Ci teniamo, alla nostra identità. Siamo abituati ad averla. Ci caratterizza. Così “nitida limpida elegante e pulita” ci aiuta a dare un ordine alla complessità dell’esistenza. Ma è anche “avvelenata”, perché quando viene usata in modo sconsiderato crea barriere e ci allontana dagli altri, che diventano estranei e a volte nemici.
Francesco Remotti, uno dei più grandi antropologi italiani, ne ha scritto in un libro denso e illuminante, intitolato “Somiglianze, una via per la convivenza”, pubblicato da Laterza. E ha proposto di contrapporre al concetto di identità quello più significativo della somiglianza nelle differenze, riassunto nell’acronimo “sodif”, che potrebbe aiutarci a sentirci parte di un unico mondo, di una rete di relazioni che tutti ci lega, ci contamina e ci arricchisce.
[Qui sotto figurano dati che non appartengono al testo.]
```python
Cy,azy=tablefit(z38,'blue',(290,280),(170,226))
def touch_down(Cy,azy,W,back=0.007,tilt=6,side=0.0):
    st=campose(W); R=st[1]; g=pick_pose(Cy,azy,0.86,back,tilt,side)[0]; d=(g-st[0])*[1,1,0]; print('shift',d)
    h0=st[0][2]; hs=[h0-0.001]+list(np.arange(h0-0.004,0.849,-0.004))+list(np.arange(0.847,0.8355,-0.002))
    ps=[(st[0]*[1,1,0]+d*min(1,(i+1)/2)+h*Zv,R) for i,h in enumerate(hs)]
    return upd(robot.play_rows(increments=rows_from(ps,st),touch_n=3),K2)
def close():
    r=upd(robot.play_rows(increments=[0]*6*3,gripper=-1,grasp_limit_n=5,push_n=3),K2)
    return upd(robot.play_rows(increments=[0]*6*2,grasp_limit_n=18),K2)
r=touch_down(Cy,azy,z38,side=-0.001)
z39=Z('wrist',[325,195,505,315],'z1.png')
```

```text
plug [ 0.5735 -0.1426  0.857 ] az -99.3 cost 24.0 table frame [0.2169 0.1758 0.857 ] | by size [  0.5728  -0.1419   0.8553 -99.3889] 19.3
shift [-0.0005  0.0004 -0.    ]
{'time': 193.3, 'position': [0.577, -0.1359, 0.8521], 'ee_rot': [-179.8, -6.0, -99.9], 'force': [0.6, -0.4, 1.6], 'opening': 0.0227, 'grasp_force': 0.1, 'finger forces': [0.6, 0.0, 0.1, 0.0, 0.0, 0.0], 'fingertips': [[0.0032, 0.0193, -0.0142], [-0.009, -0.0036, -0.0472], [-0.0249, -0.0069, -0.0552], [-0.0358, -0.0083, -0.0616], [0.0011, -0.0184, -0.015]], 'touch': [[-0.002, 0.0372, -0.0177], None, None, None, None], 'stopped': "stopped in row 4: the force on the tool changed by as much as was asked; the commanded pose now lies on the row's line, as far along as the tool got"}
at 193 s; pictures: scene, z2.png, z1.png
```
Remotti parte da lontano, dall’assolutismo di Platone e dal relativismo del suo antagonista Protagora, ridiscutendo le tappe del pensiero filosofico occidentale che hanno portato alla prevalenza dei concetti identitari su quelli fondati sulla somiglianza. E sostiene che un’altra strada sarebbe stata possibile, come dimostrano le forme di organizzazione sociale sopravvissute in alcune società primitive, e che ancora lo è, nonostante la pericolosa deriva di un’epoca che sembra nutrirsi di rifiuti, contrapposizioni e addirittura scontri di civiltà.
Destra e sinistra condividono oggi la passione per l’identità. Gli accenti sono diversi: gli uni non si vergognano di parlare di diversità biologiche e razziali, chiudono i confini e costruiscono muri, gli altri si limitano a sottolineare le differenze culturali e invocano il dialogo e la tolleranza, ma la sostanza non cambia, perché alla radice c’é sempre una arbitraria distinzione tra il “noi” e gli “altri”.
“Le parole possono essere belle – spiega Remotti in polemica con chi a sinistra parla di contaminazione ma la ritiene impossibile senza la difesa di una identità forte – I concetti però hanno una loro cogenza, e l’esperienza deve insegnare qualcosa. Siamo davvero per un dialogo aperto e trasformativo? Siamo davvero per una logica meticcia dell’incontro con gli altri? Se è così dobbiamo essere disposti a vederci trasformati dal dialogo stesso, non necessariamente in quello che sono gli altri, ma in qualcosa di inedito, di diverso sia da quello che eravamo noi, sia di quello che erano gli altri prima del dialogo.Se siamo per la trasformazione, dobbiamo essere disposti a rinunciare non solo e non tanto alla nostra identità, ma alla idea stessa di identità”.
Arrivarci mentre le cronache ci parlano di porti chiusi, aggressioni di stampo razzista e rigurgiti nostalgici, sembra davvero difficile. E tuttavia prima o poi, di fronte ai rapidi mutamenti di un mondo in movimento, appare necessario.